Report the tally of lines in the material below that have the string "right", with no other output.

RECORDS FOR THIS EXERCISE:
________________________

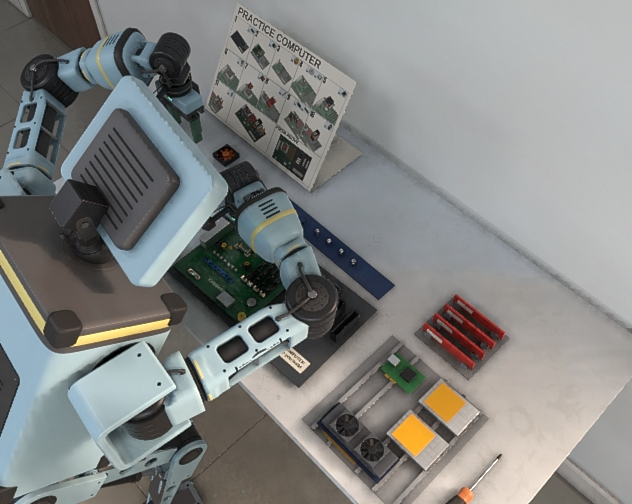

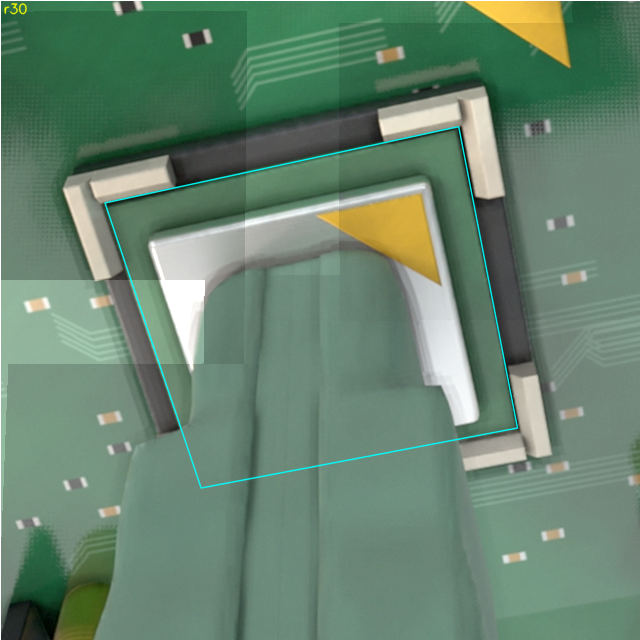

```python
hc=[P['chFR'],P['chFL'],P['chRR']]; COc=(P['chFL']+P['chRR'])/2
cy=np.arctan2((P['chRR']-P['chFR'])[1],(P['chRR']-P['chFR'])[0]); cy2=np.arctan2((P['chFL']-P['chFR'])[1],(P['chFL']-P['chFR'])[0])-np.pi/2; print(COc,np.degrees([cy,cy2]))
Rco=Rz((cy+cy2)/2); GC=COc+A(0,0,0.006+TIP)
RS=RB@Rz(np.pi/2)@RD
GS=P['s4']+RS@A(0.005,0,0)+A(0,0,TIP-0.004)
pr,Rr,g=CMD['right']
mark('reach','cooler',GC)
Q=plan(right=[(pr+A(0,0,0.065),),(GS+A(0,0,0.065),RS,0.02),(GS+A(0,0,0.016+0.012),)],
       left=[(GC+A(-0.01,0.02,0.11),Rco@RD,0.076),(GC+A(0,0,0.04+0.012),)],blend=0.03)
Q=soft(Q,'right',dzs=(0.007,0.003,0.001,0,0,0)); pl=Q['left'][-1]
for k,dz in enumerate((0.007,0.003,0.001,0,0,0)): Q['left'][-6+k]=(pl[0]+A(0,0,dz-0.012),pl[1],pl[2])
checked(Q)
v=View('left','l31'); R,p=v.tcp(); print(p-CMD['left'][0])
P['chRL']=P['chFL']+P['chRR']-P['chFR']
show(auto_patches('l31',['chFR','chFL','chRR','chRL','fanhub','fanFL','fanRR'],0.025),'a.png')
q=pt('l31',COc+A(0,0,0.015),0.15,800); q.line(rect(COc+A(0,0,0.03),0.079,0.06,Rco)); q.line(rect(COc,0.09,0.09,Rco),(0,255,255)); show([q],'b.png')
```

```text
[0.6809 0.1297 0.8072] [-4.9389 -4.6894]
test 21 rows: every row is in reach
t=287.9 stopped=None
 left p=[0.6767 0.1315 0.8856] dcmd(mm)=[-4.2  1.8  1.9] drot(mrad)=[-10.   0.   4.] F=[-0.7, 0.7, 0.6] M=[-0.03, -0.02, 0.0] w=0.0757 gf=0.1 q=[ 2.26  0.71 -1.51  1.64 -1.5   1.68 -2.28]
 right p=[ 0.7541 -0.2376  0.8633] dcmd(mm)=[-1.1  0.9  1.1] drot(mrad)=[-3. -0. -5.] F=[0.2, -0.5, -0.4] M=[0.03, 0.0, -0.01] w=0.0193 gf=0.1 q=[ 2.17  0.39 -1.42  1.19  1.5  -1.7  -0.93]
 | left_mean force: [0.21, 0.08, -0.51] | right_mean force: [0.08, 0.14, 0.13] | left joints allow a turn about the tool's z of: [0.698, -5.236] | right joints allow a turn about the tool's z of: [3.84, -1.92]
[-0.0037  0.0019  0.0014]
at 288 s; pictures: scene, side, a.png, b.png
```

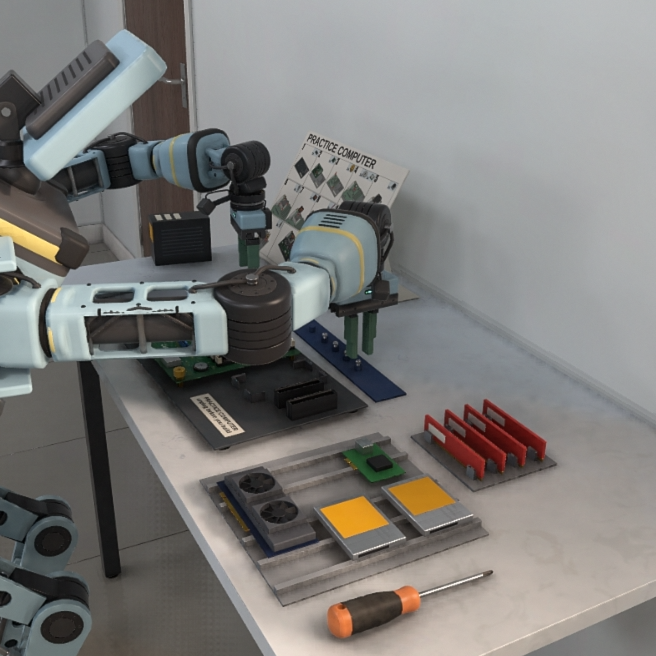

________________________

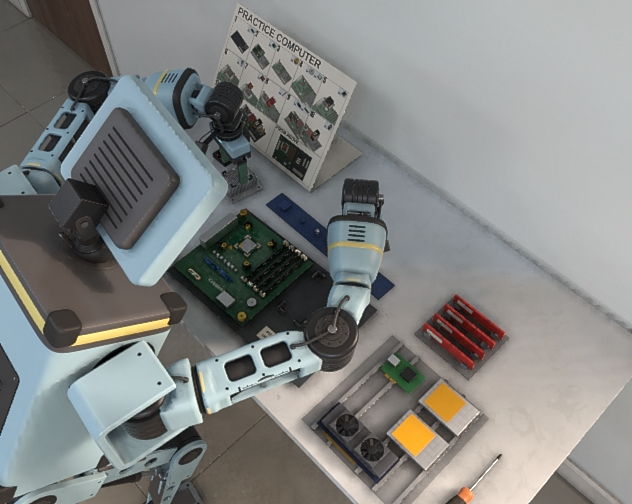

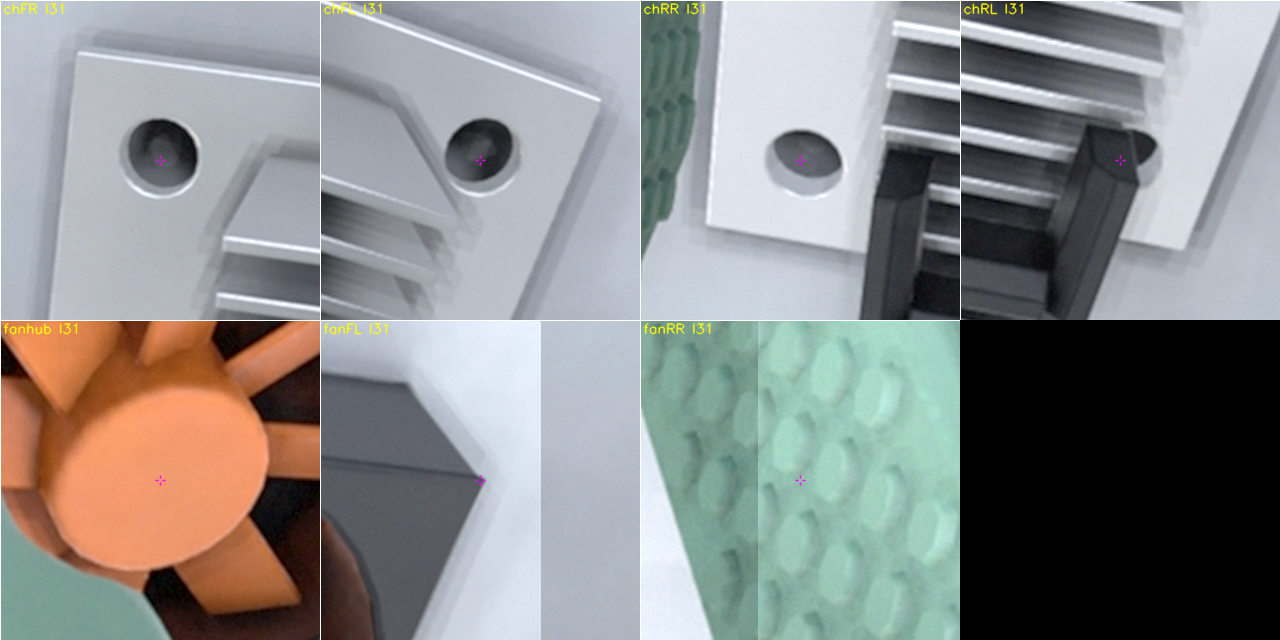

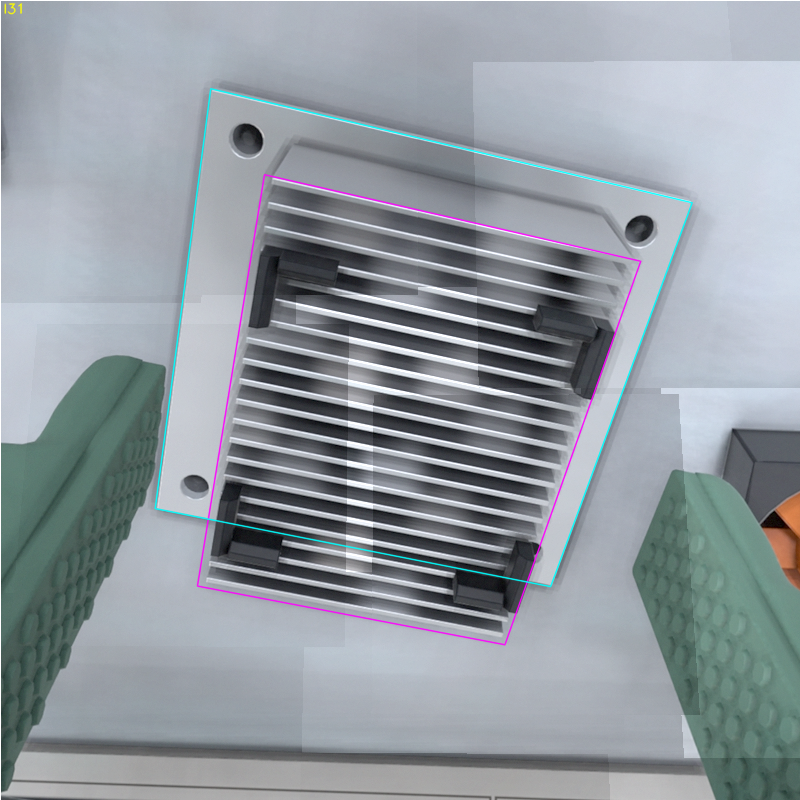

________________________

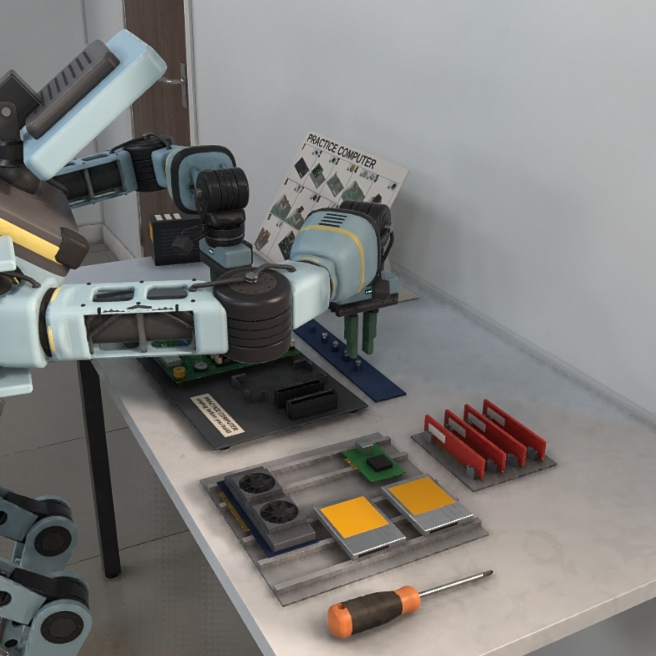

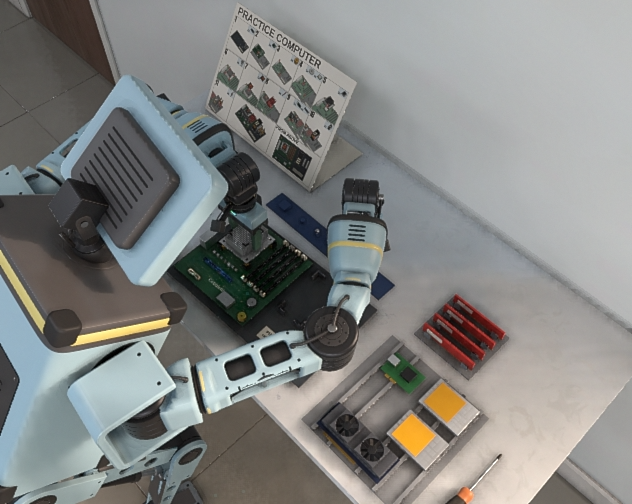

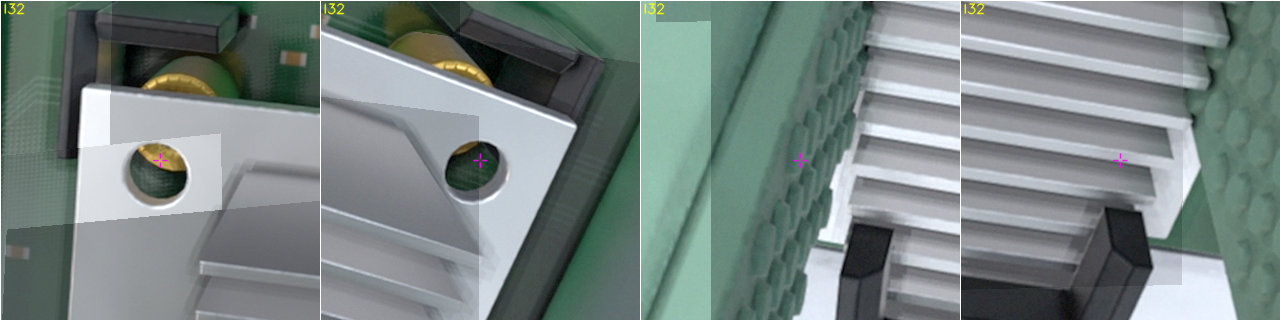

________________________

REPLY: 5